A Complex Relationship Among the Circadian Rhythm, Reward Circuit and Substance Use Disorder (SUD)

Saptadip Samanta, Debasis Bagchi, Mark S. Gold, Rajendra D. Badgaiyan, Debmalya Barh, Kenneth Blum

Producción científica: Review articlerevisión exhaustiva

Resumen

The human brain not only controls the various physiological functions but is also the prime regulator of circadian rhythms, rewards, and behaviors. Environmental factors, professional stress, and social disintegration are regarded as the initial causative factors of addiction behavior.

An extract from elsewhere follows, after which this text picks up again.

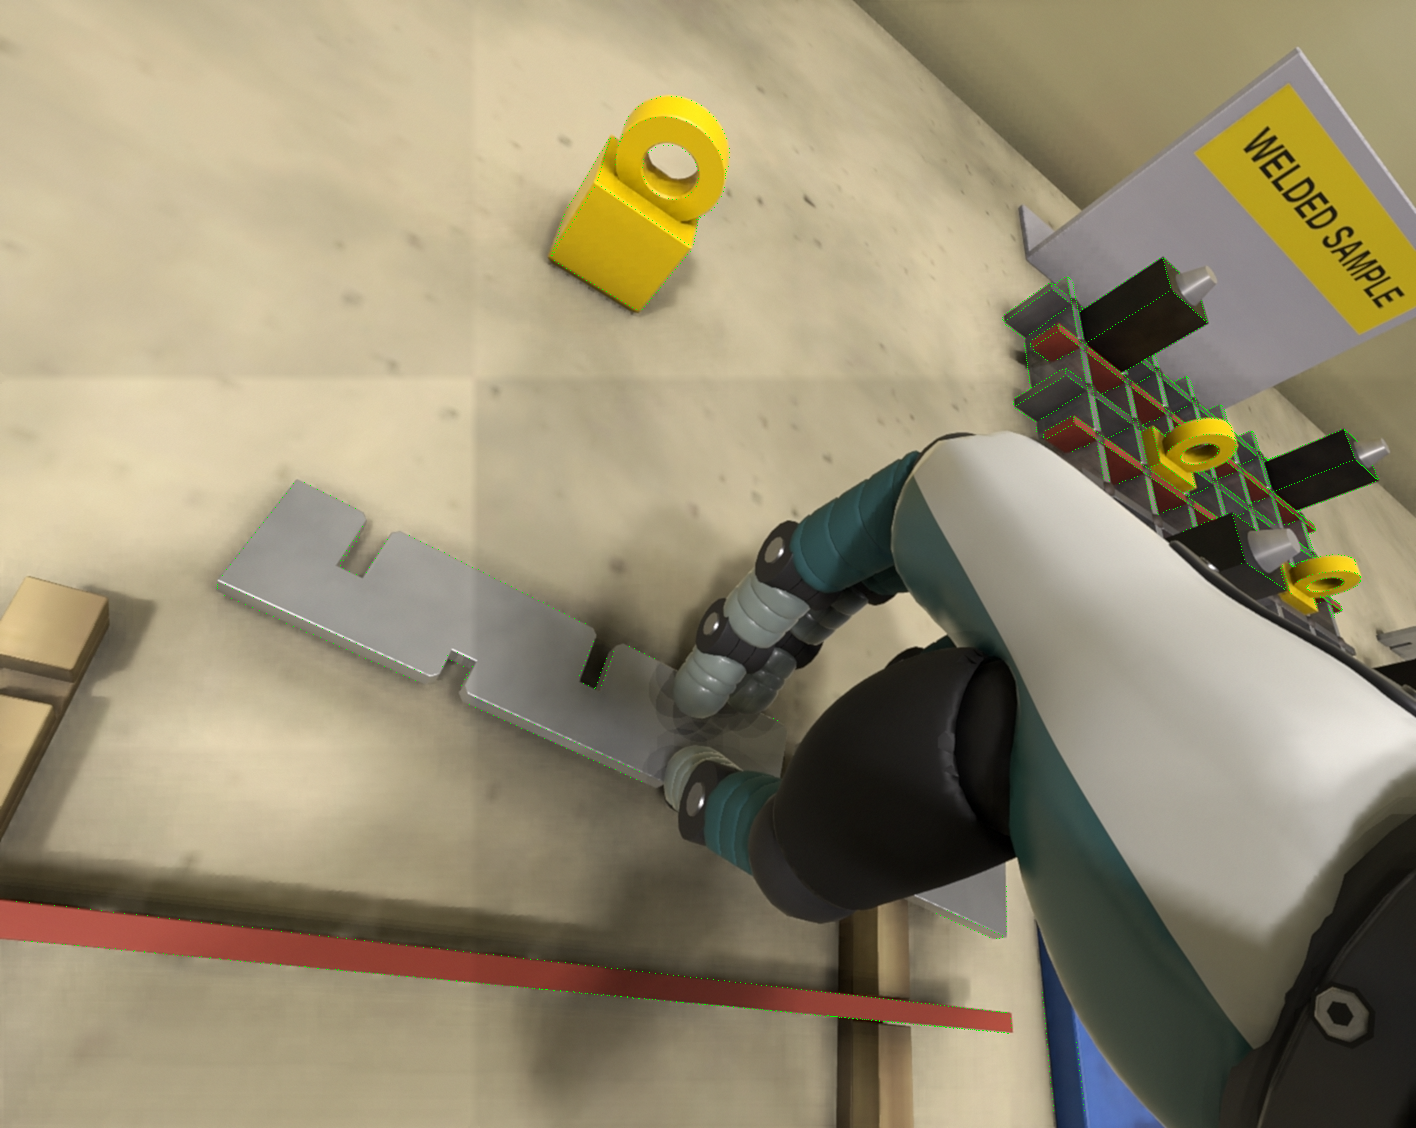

Shift work, artificial light exposure at night, and chronic and acute jet lag influence circadian rhythm dysfunction. The result is impaired neurotransmitter release, dysfunction of neural circuits, endocrine disturbance, and metabolic disorder, leading to advancement in substance use disorder. There is a bidirectional relationship between chronodisruption and addiction behavior. Circadian rhythm dysfunction, neuroadaptation in the reward circuits, and alteration in clock gene expression in the mesolimbic areas influence substance use disorder (SUD), and chronotherapy has potential benefits in the treatment strategies. This review explores the relationship among the circadian rhythm dysfunction, reward circuit, and SUD. The impact of chronotherapy on SUD has also been discussed.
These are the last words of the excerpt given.